This morning, we woke up to no rain. Hurray! Yes, it was cloudy, but cloudy is good for photographs, especially when you are going to visit an organic cacao farm.
“Stop,” we all cried to Antonio, our wonderful guide from last year, as we saw a group of small school children gathered along the road. Antonio asked if we could photograph them. They were adorable, and as soon as we showed them the photos, they crowded around, all wanting to see at once.
One has to be careful of one’s camera, because they all want to press buttons.
As we piled into The Jungle Bus, a young man came by carrying a load of wood on his very muddy bike.

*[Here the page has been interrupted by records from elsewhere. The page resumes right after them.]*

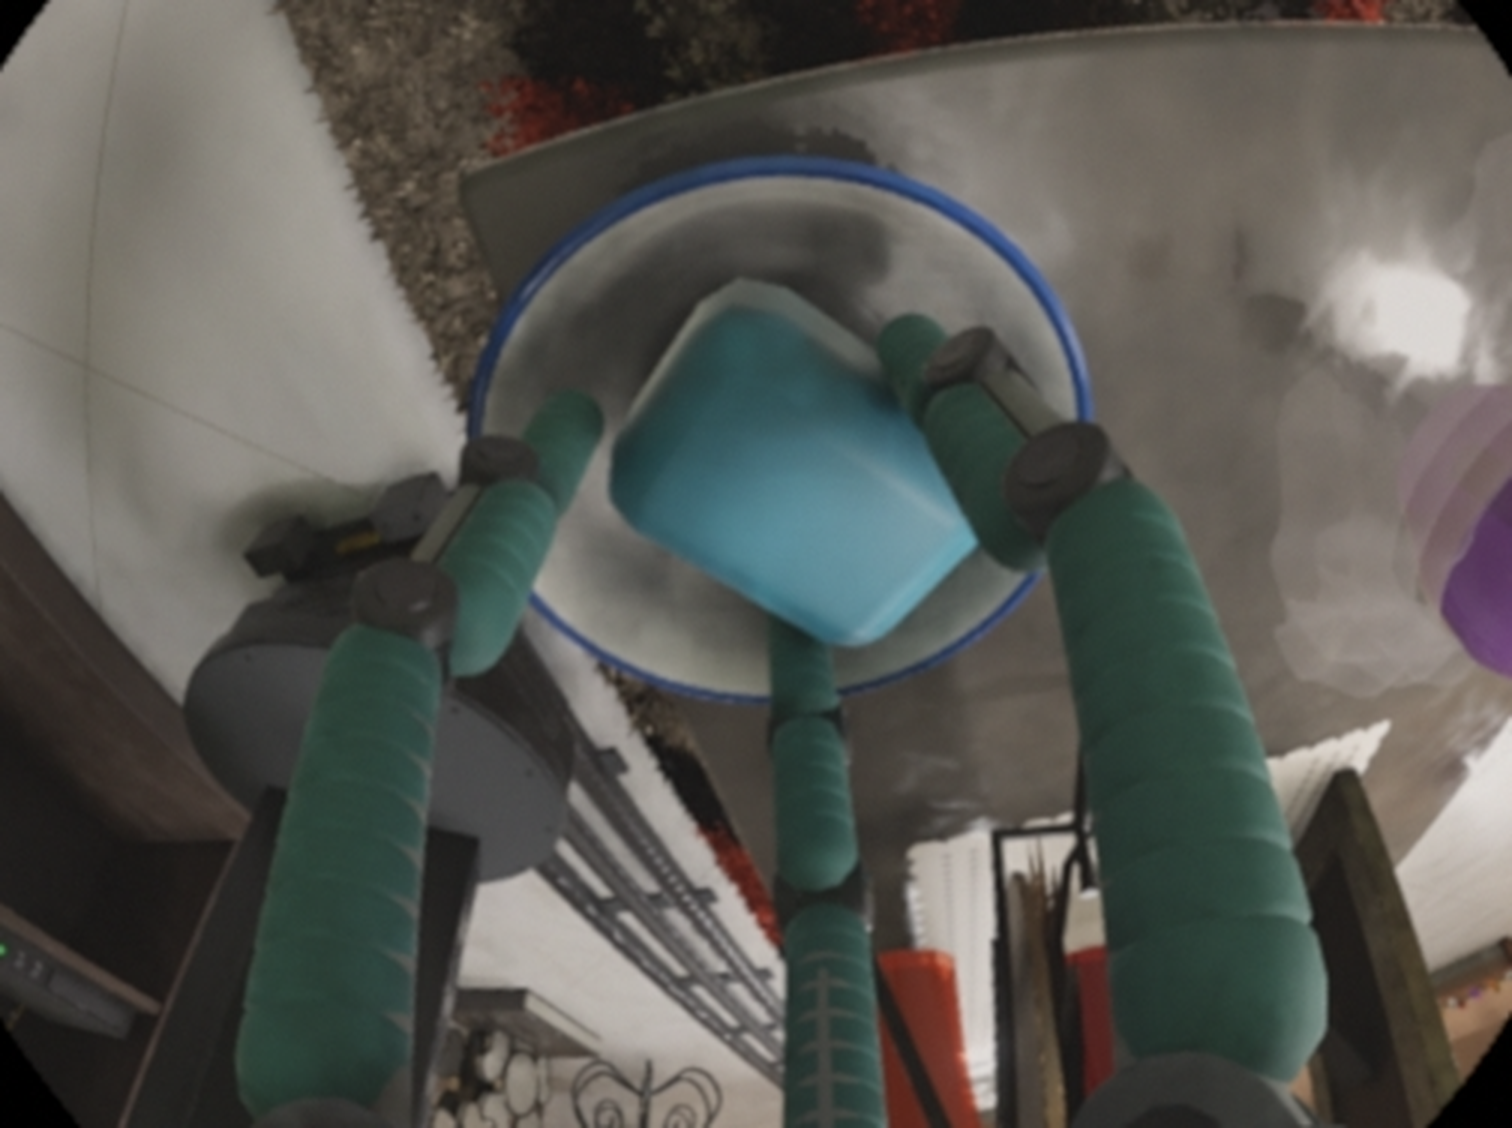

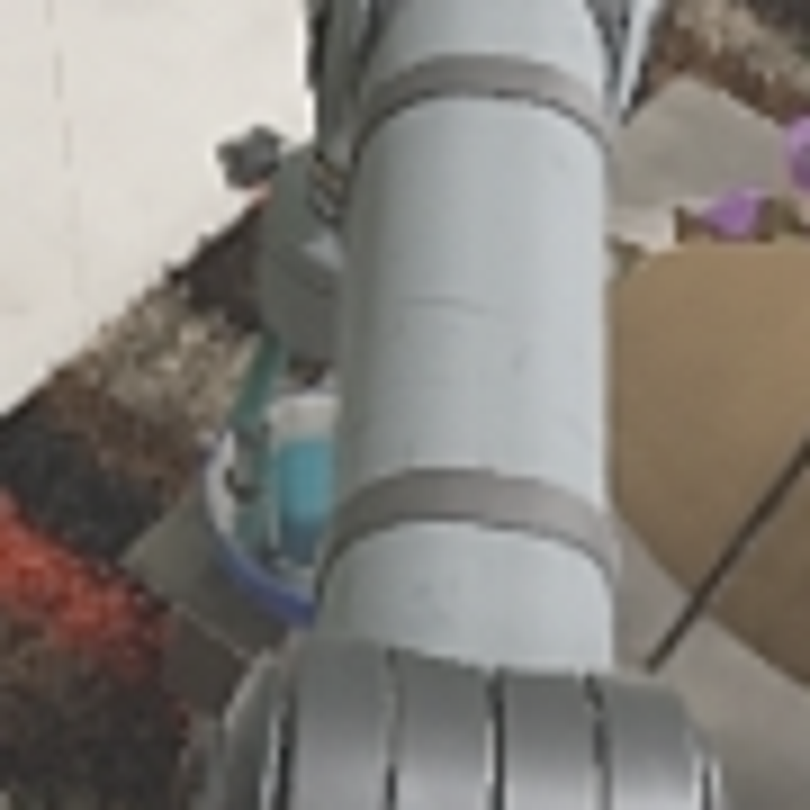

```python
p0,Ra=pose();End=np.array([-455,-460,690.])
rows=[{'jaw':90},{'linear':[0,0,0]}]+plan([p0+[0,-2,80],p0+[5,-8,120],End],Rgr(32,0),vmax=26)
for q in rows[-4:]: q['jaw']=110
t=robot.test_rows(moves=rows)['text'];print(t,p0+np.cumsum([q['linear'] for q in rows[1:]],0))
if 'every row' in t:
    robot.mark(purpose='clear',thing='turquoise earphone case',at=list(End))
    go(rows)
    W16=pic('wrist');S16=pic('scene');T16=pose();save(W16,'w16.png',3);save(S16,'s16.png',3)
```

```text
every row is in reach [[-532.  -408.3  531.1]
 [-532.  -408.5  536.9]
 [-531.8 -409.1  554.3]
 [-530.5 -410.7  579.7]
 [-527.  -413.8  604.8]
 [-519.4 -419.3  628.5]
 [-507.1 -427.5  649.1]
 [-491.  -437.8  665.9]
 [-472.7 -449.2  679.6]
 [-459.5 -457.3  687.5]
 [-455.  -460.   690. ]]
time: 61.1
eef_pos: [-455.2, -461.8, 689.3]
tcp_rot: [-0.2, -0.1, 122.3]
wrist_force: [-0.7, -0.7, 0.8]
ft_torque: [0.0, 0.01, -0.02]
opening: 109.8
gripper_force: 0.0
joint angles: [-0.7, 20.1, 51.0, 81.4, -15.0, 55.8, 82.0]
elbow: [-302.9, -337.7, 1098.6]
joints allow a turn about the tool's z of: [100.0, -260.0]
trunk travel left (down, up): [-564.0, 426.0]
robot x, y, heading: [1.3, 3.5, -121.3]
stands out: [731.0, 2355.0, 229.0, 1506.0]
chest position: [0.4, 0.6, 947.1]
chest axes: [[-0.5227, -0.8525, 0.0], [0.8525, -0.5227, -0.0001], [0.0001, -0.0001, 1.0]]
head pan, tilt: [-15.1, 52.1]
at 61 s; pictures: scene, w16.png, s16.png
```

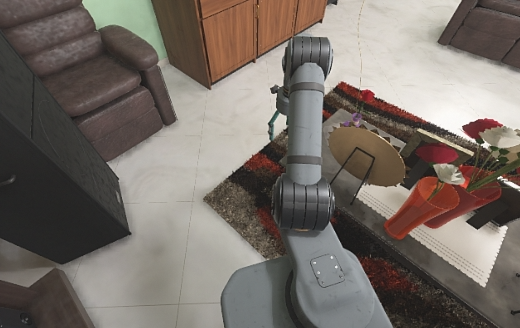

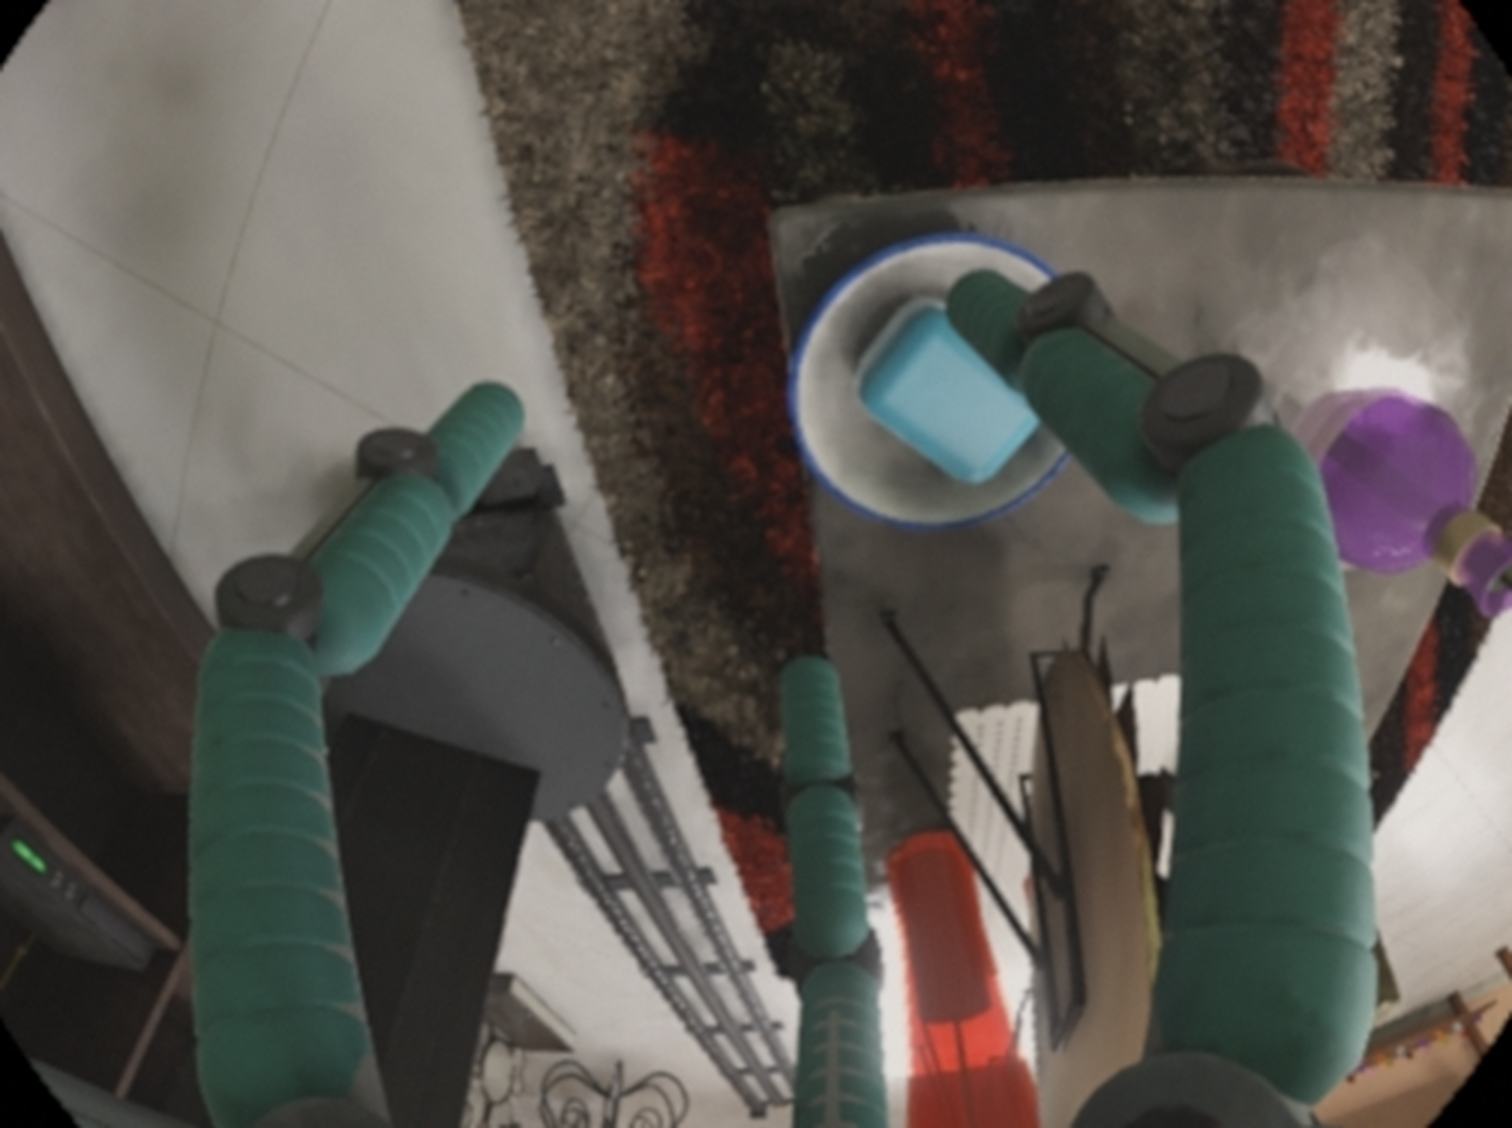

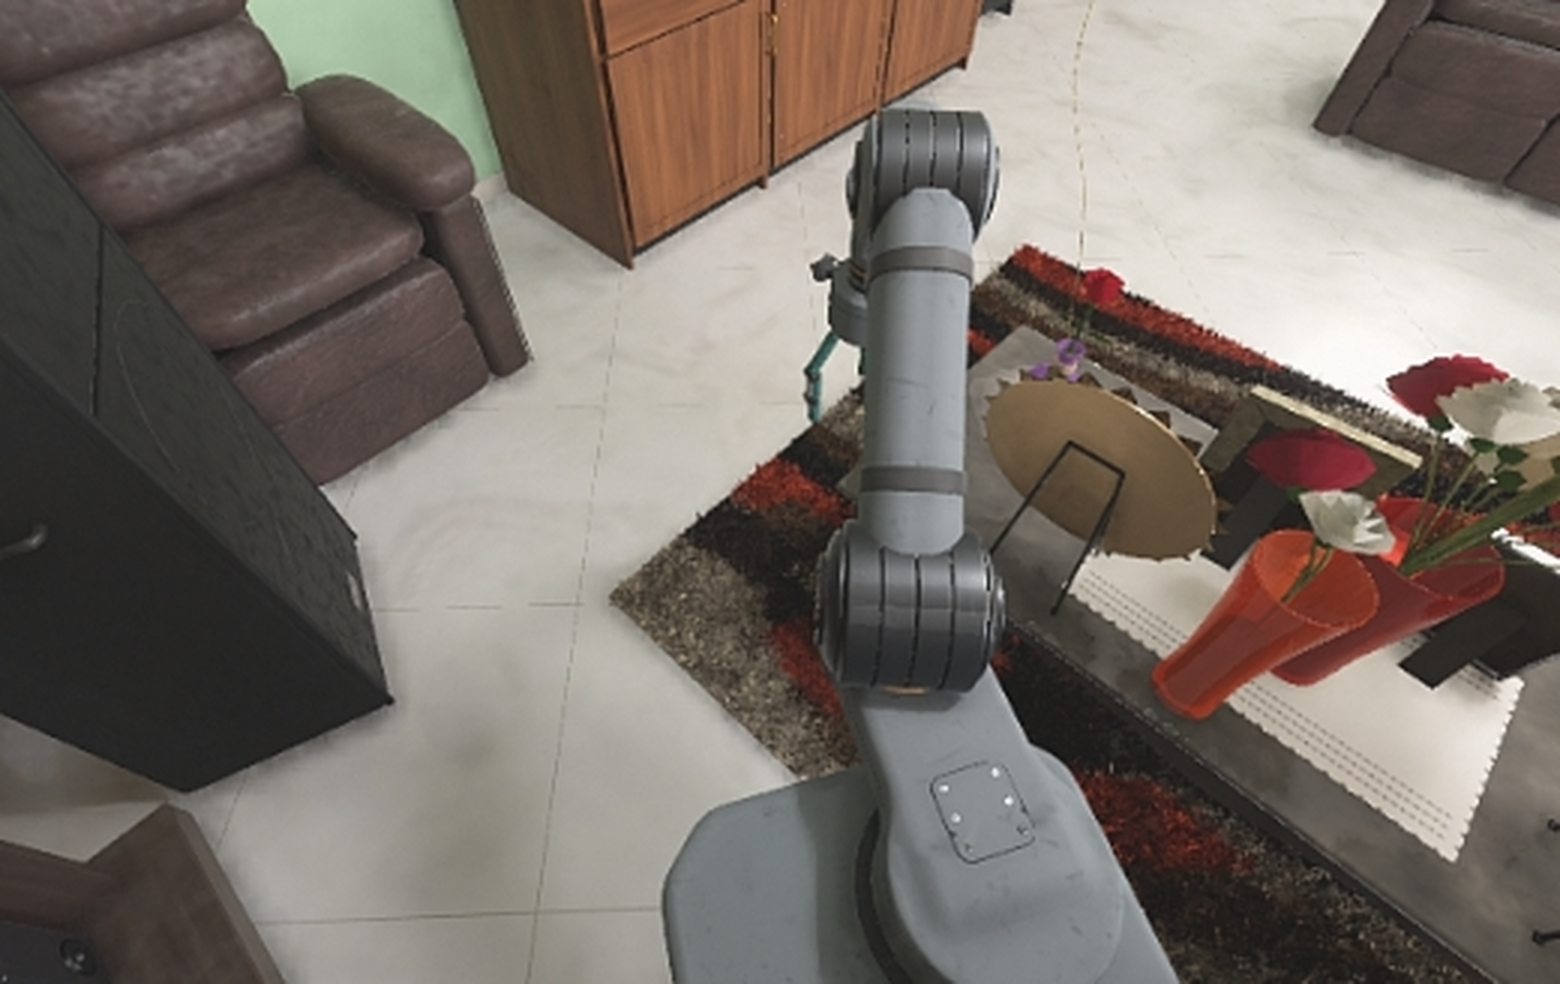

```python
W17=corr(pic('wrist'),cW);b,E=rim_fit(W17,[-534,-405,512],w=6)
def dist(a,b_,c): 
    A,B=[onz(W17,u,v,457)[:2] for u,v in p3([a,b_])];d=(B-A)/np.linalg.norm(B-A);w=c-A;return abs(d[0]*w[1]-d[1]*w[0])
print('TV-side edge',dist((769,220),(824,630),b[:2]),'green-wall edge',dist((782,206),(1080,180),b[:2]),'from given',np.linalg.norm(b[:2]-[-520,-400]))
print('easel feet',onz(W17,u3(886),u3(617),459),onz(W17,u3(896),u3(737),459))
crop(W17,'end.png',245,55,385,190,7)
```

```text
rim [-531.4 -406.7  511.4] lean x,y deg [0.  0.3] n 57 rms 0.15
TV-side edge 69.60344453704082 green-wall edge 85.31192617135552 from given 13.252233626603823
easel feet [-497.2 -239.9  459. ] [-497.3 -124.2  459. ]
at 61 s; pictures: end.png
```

We jounced along on the dirt roads, enjoying good conversation, telling jokes, and generally having a good time. After heading up a narrow track, we arrived at our host Eladio’s Agouti Cacao Farm.
Eladio is one of those amazing people knows so much about the symbiotic relationship of creatures and plants. He is considered a local legend for the way he does companion planting and organic farming.
Machete always in hand, Eladio showed us his farm that he carved out of the jungle. With the blade, he would cut down a cacao pod here, “mow” the grass around his hilltop camp, keep the jungle at bay, and transplant seedlings.
After our tour, he led us down the hill to The Jungle Bus so we could go dine with his family. It was relaxing to sit down after hiking up and down the steep slopes through the jungle. We were, after all, in the Mayan Mountains.
There were the traditional tortillas with black beans, tomatoes, and yams, along with juice made from his Jamaican limes. It was delicious.
Virginia and their eldest daughter, Adalia, showed us how they roast the cacao beans over the comal to a dark brown. Then, we took turns crushing them with a pumice-like stone and watched as Adalia tossed the cacao beans in a pan so that the feather-light skins floated free, leaving only the beans in the pan.
They put the beans through a mill that resembled an old-fashioned meat grinder. The beans came out as a paste that hardens overnight and lasts for months. When mixed with water, however, for the traditional chocolate drink, it apparently lasts for only a couple of days.
We were served this hot liquid, and it was very tasty. In fact, many people came back for seconds.
Virginia had worked hard to organize the meal, and went over to the hammock to relax. Two of the youngest of her 15 children came over and snuggled with her, and we were all struck by the closeness of this large family.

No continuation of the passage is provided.